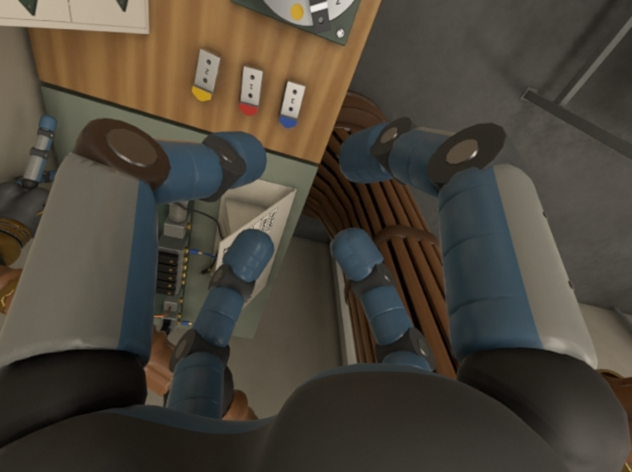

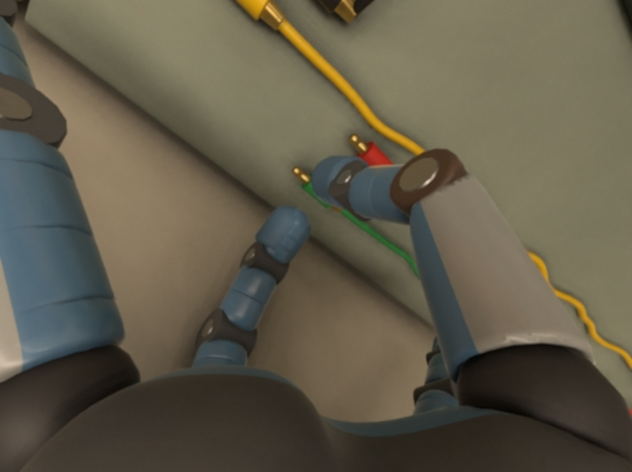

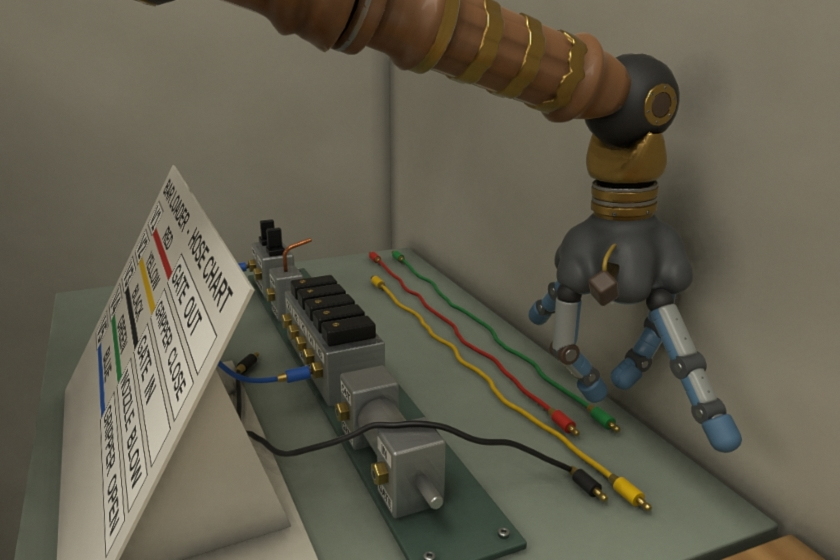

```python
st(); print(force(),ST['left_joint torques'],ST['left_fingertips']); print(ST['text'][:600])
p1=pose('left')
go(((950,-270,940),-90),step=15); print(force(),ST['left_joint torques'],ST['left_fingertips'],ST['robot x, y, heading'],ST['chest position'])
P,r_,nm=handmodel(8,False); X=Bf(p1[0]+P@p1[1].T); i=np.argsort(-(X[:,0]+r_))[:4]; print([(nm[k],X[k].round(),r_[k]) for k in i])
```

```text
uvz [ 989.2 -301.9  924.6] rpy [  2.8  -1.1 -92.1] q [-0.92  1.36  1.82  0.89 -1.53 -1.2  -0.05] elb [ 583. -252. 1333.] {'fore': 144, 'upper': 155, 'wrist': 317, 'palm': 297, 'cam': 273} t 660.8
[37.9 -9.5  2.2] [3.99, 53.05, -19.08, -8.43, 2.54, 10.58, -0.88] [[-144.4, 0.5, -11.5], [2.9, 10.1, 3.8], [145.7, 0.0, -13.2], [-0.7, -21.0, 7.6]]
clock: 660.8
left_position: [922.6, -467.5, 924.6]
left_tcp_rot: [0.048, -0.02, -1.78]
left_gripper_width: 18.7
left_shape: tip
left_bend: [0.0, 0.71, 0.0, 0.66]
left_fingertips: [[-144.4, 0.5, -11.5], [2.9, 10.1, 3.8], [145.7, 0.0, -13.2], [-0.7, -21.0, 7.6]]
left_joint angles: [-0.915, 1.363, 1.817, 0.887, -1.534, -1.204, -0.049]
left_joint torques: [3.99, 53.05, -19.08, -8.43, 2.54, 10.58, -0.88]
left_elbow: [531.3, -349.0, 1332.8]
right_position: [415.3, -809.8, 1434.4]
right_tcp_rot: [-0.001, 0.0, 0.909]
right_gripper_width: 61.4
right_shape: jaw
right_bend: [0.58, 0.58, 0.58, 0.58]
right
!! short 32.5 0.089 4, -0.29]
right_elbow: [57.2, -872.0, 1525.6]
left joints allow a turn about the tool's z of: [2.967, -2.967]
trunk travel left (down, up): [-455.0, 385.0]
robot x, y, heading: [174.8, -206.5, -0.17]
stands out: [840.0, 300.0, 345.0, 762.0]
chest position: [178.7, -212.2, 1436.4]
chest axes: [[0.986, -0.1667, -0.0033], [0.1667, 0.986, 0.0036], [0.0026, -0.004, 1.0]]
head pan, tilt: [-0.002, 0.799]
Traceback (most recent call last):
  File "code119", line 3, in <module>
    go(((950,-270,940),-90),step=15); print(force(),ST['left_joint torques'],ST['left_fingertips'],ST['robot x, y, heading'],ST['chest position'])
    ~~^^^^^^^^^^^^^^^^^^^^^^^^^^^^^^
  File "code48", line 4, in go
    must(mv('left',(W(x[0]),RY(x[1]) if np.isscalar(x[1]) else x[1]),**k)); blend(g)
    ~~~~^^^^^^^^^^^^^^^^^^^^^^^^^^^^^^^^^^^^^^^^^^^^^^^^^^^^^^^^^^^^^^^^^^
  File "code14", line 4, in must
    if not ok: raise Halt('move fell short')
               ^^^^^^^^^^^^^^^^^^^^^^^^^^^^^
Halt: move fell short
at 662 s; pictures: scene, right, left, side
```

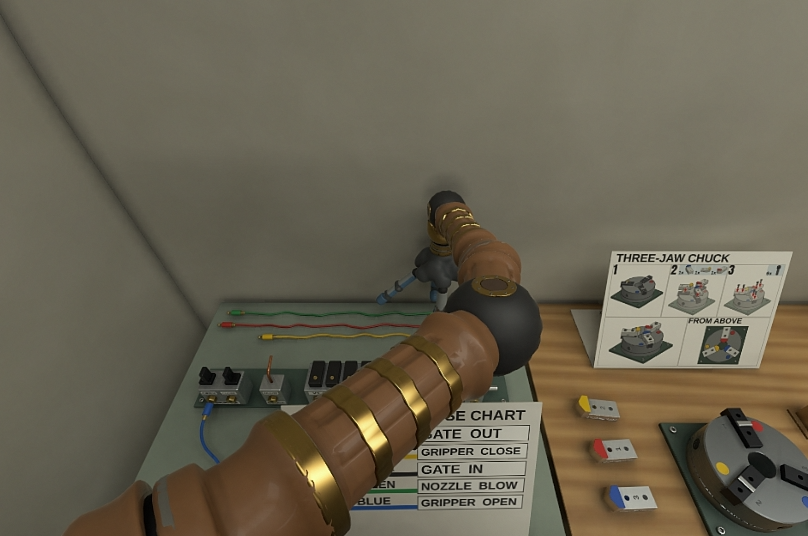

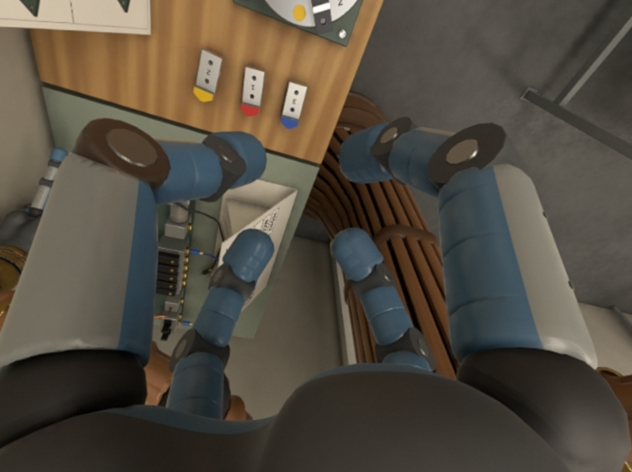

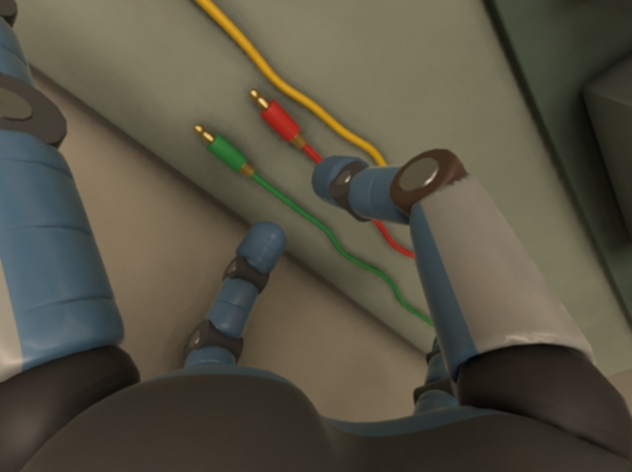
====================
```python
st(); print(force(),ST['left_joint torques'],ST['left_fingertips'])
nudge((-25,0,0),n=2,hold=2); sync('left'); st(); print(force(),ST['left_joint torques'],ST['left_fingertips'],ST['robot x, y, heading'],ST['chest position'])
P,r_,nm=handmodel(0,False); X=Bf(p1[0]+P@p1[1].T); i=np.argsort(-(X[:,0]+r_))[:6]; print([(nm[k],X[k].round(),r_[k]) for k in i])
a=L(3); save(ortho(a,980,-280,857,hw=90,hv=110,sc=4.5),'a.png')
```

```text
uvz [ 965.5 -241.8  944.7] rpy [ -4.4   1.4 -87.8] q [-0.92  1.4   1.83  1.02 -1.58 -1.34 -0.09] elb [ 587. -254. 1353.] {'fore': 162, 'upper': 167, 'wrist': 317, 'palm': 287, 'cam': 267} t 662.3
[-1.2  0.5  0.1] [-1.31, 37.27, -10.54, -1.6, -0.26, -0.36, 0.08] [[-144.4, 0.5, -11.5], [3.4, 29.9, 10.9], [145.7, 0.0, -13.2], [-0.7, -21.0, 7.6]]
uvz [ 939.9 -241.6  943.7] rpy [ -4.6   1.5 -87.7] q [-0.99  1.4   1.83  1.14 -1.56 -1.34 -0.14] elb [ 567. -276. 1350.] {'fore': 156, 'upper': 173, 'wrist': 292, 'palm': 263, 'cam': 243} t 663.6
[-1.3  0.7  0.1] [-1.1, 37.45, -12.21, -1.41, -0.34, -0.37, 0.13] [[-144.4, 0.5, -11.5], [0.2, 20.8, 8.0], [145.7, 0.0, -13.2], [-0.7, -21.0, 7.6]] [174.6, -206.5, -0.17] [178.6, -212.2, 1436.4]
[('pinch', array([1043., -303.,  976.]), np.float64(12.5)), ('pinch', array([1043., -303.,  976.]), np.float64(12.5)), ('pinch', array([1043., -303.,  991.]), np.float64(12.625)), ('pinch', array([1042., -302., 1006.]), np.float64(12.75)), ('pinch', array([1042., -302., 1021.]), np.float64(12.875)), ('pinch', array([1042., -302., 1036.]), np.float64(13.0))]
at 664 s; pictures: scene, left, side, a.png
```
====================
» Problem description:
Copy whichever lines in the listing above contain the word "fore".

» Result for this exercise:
uvz [ 989.2 -301.9  924.6] rpy [  2.8  -1.1 -92.1] q [-0.92  1.36  1.82  0.89 -1.53 -1.2  -0.05] elb [ 583. -252. 1333.] {'fore': 144, 'upper': 155, 'wrist': 317, 'palm': 297, 'cam': 273} t 660.8
uvz [ 965.5 -241.8  944.7] rpy [ -4.4   1.4 -87.8] q [-0.92  1.4   1.83  1.02 -1.58 -1.34 -0.09] elb [ 587. -254. 1353.] {'fore': 162, 'upper': 167, 'wrist': 317, 'palm': 287, 'cam': 267} t 662.3
uvz [ 939.9 -241.6  943.7] rpy [ -4.6   1.5 -87.7] q [-0.99  1.4   1.83  1.14 -1.56 -1.34 -0.14] elb [ 567. -276. 1350.] {'fore': 156, 'upper': 173, 'wrist': 292, 'palm': 263, 'cam': 243} t 663.6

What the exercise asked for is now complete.